Warm Sands is an older neighborhood, a mix of vintage ranches and glassy contemporaries. There are cactuses and fruit trees, a health food shop, the oldest hardware store in town and -- displayed prominently on one corner lot -- a 5-foot-tall sculpture of a phallus.
Subtlety is not always a hallmark of Palm Springs' gay community. But then, unlike in many towns, it doesn't have to be. As many as half of Palm Springs' 40,000-or-so adult residents are gay; it has become, some locals contend, the gayest city in America.
When Julian arrived in 2006 with his partner, architect Patrick McGrew, he found a community so entrenched that it had its own diversity. Down the street from his house, one boutique was marketed to drag queens and another to "bears," a subculture of gay men who are typically masculine, stocky and hairy.
In Warm Sands alone there were 11 "clothing optional" gay resorts. City Hall paused to care only when tallying up the half-million dollars in occupancy tax revenue the resorts generated each year.
"I fell in love with it immediately," Julian said.
There was one thing missing, Julian decided. He set out to write a book that would do for Palm Springs what "Midnight in the Garden of Good and Evil" did for Savannah, Ga. -- tell its story with an eye toward intrigue and a whiff of scandal.

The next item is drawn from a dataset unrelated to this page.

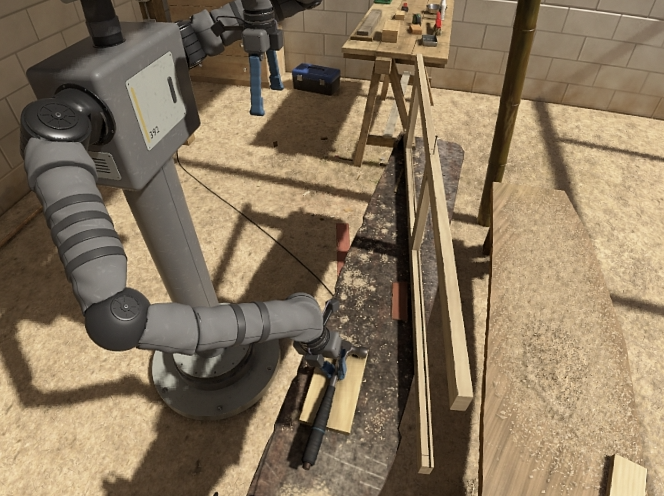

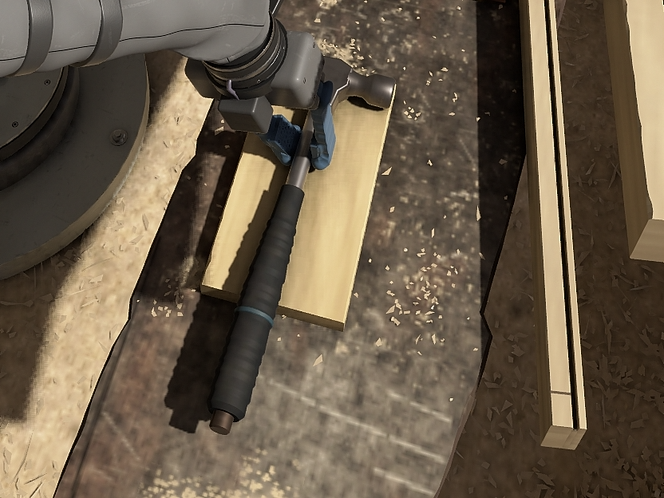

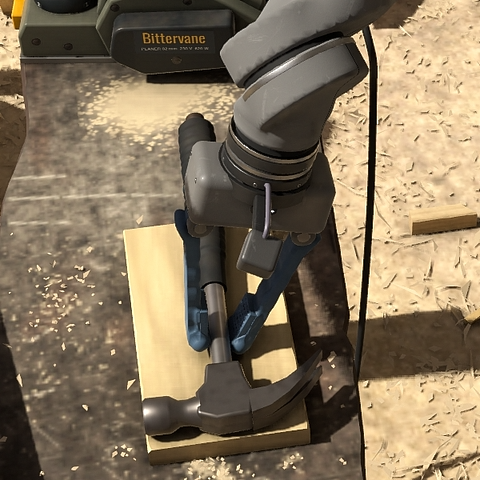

"It was never meant to be taken personally," Julian said.
But it would be.
The old Hollywood types who declared Palm Springs their "backyard" passed on long ago. Today's glitterati, by and large, are drawn elsewhere in the valley: to Palm Desert's El Paseo, the "Rodeo Drive of the Desert;" to the Bentley dealer in Rancho Mirage.
The increasingly gay community filling the void in Palm Springs represents a remarkable reinvention. Its success has required a complicated two-step.
On one hand, the gay community has been folded into the mainstream through political and commercial success. There have been two consecutive gay mayors; there is a gay majority on the City Council. There are scores of gay-owned businesses, many aimed at older gay couples who have settled here.
On the other hand, the city remains a frisky and playful place. One publication has rated resorts according to their "sexual temperature."
It is a balancing act, conducted with one guiding principle: Do not judge.
"What's the old quote?" asked Scott Brassart, 42, a local writer and former editor at Alyson Books, which publishes works of interest to the gay community. " 'I don't care what you do; just don't do it in the street and frighten the horses.' That's the attitude here."
Robert julian had been many things over the course of his life: Realtor, writer, stage actor. By 2006, after 31 years in San Francisco, he was eager for a fresh start. The desert, he knew, was a fine place for reinvention.
"There was a certain serenity to it," said Julian, who was born Robert Stone but has adopted his middle name as his last.
He dived in, working tirelessly to get a 16-foot-high, looping modern sculpture called "Jungle Red" installed at the entrance to Warm Sands -- a piece of roadway that previously, he said, "had a certain prison yard je ne sais quoi."
Julian was named to the city's public art commission. He was cast in one-act plays that were the inaugural performances at the Thorny Theater, a gay theater. He became a junior celebrity; a few people even recognized him in the grocery store.